Before leaving I tapped in Hege’s number on my mobile. No answer. Not that it necessarily meant anything, but it did give me a tiny feeling of unease in my stomach. In Øvre Blekevei I got behind the wheel of my new Corolla. I drove past Skansen fire station, through Proms gate and Brattlien towards Leitet and Kalfarlien, keeping the town centre – situated in a hollow and enveloped in January mist – to my right, a quilt of old and new, a jigsaw puzzle that had never been finished because the last piece was always missing, a medieval town waiting for the great infarct, once all the arteries had been blocked. It was safer to hug the hillsides in an elongated arc towards Årstad and Minde.

I parked in more or less the same spot as last time, by the playground in Jacob Aalls vei.
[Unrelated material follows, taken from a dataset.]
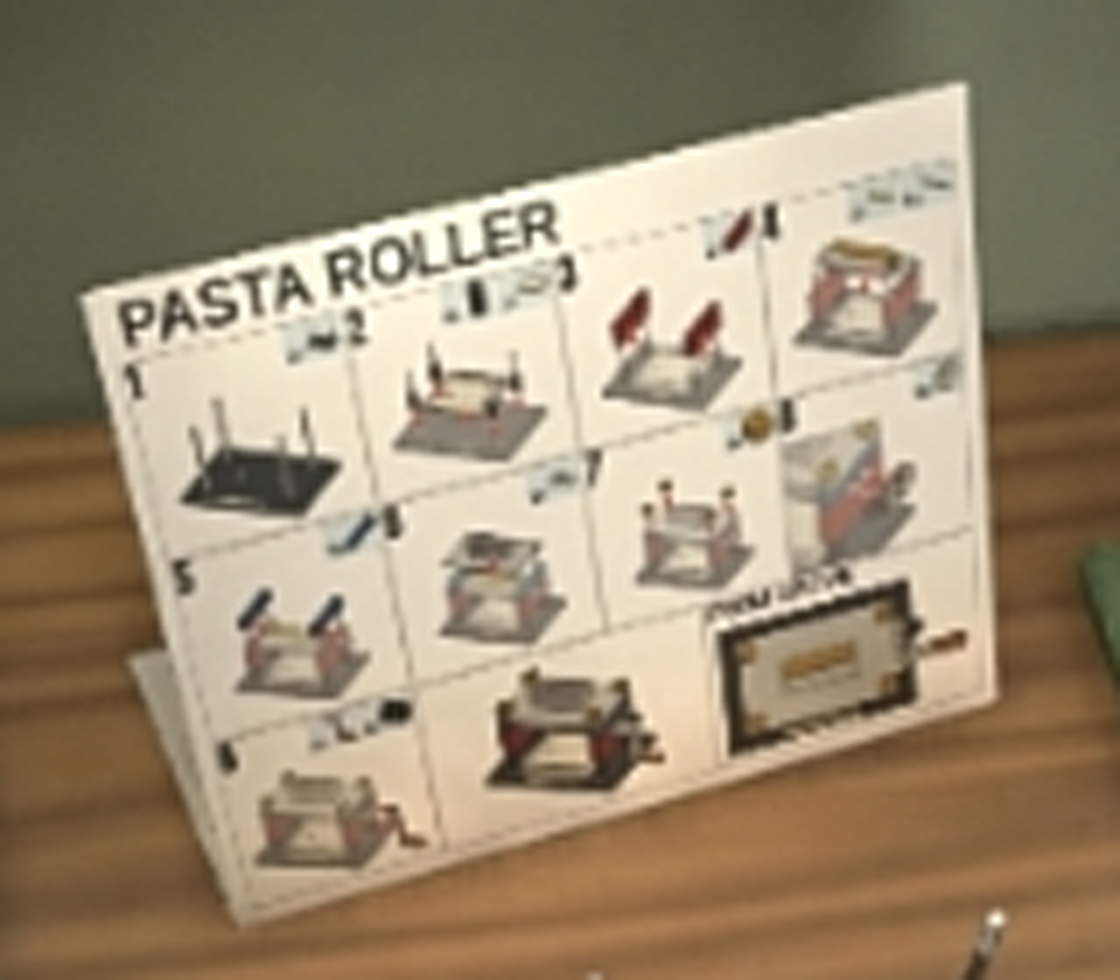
As I turned into Falsens vei, I saw Lill Mobekk coming out of the garden gate in front of her house, wearing the same olive-green coat she wore when she arrived two days ago. We met by the gate to the remnants of the Torvaldsen and Monsen families, one person on each floor.

We stopped, and she looked at me with puzzlement. ‘Yes?’ I could see that she was struggling to recognise me.

‘I’m Veum. I was here on Thursday when your husband … was found.’

‘Oh, yes. Now I remember you.’ She scrunched up her face in a blink, as if to hold back the tears. ‘Thank you for helping.’

‘It was no more than … How are you?’

She shook her head. ‘I’m still in shock. I’m not sure I’ve taken in what happened. I’m glad I have … Alf.’ She looked at
the house in front of us. ‘He’s offered to help me with all the practical details. He and Carsten were best friends for so many years.’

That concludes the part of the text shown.